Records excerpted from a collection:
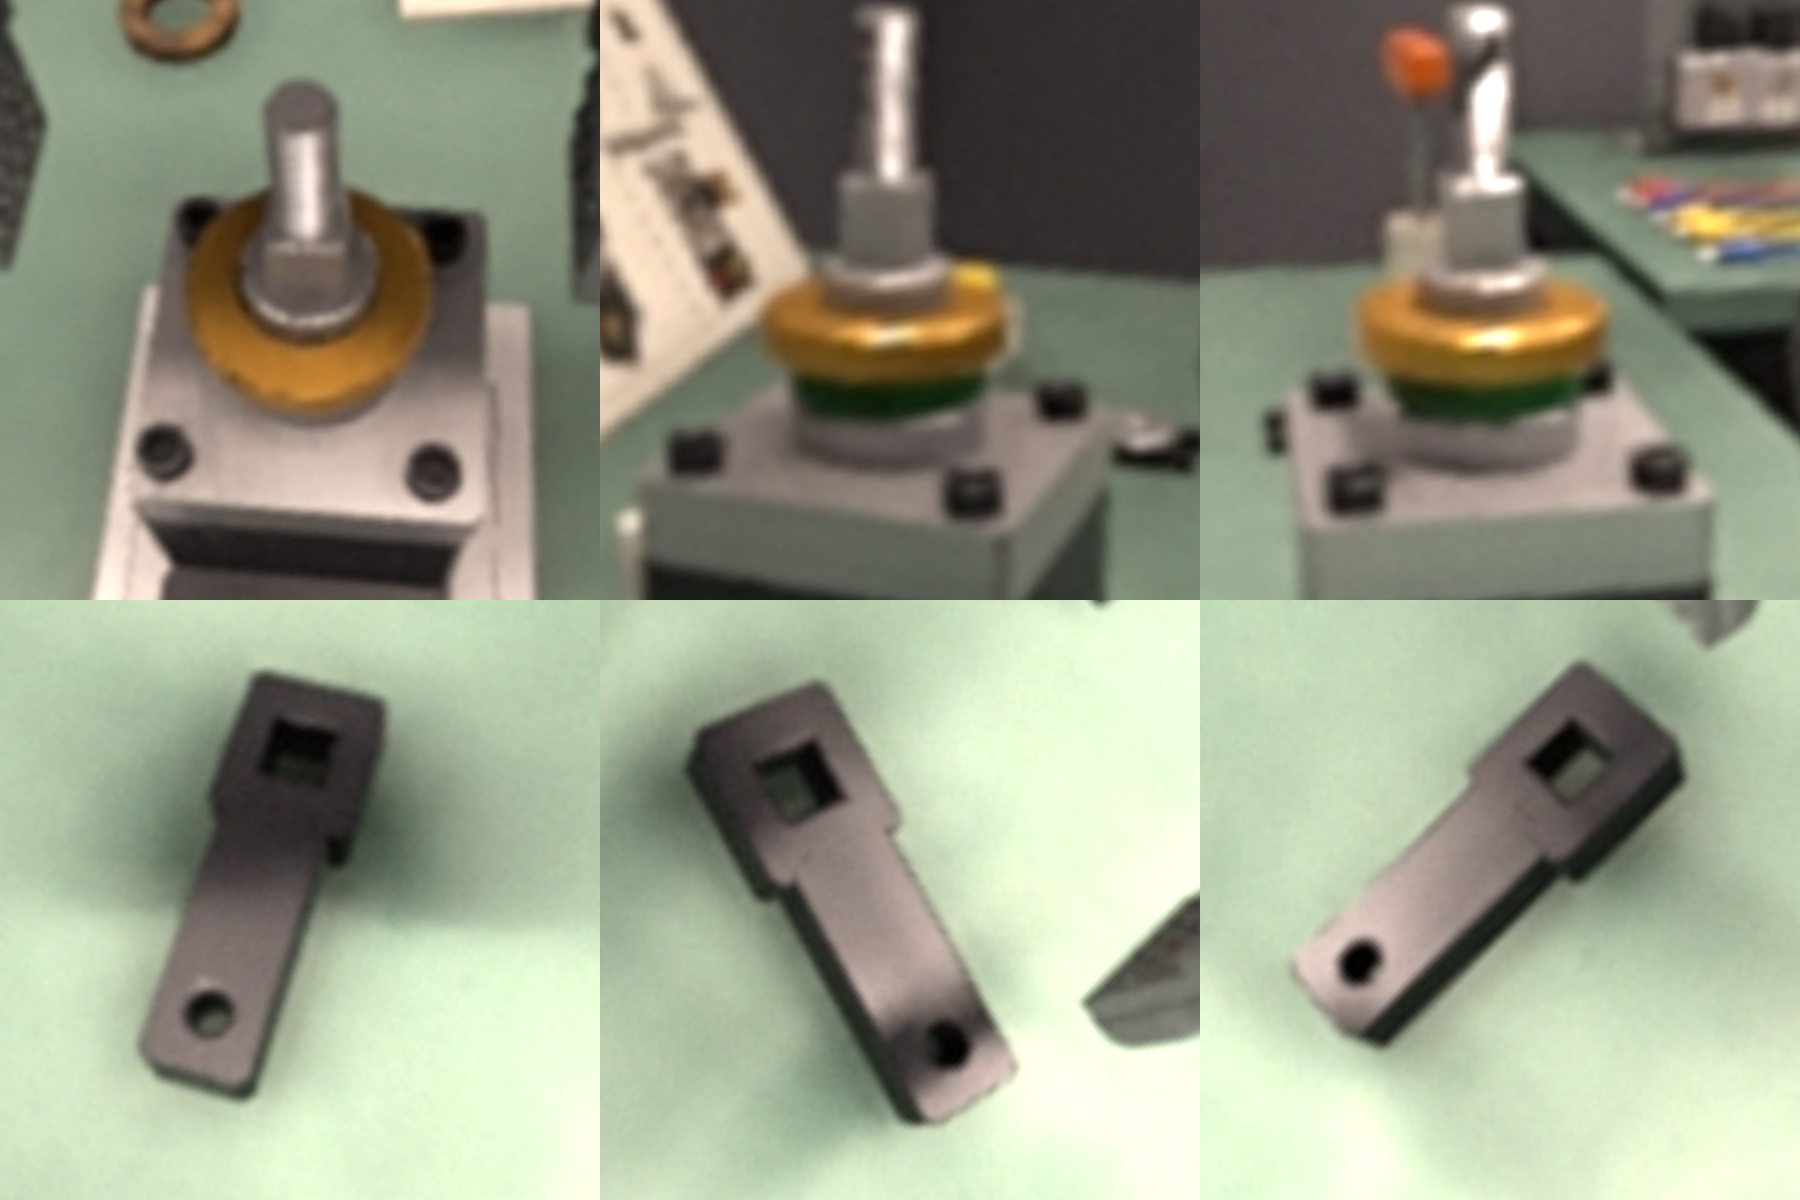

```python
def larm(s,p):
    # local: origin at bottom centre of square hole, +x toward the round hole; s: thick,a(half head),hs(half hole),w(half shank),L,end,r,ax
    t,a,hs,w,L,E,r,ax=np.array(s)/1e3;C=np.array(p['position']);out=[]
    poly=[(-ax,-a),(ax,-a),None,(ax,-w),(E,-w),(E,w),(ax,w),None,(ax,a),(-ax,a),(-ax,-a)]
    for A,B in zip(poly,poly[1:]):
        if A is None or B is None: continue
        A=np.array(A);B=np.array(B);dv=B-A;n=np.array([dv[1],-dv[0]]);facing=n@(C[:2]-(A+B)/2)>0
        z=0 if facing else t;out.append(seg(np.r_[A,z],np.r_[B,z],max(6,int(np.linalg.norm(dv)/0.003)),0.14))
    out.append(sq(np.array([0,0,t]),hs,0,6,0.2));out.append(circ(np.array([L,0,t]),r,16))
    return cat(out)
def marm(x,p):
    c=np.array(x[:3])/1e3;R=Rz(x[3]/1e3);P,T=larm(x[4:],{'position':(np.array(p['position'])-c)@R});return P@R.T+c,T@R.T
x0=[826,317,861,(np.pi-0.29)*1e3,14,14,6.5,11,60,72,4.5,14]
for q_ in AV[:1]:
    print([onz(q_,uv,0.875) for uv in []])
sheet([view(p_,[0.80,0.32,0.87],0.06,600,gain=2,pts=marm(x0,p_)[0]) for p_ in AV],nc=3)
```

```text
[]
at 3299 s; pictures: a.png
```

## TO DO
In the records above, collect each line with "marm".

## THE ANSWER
def marm(x,p):
sheet([view(p_,[0.80,0.32,0.87],0.06,600,gain=2,pts=marm(x0,p_)[0]) for p_ in AV],nc=3)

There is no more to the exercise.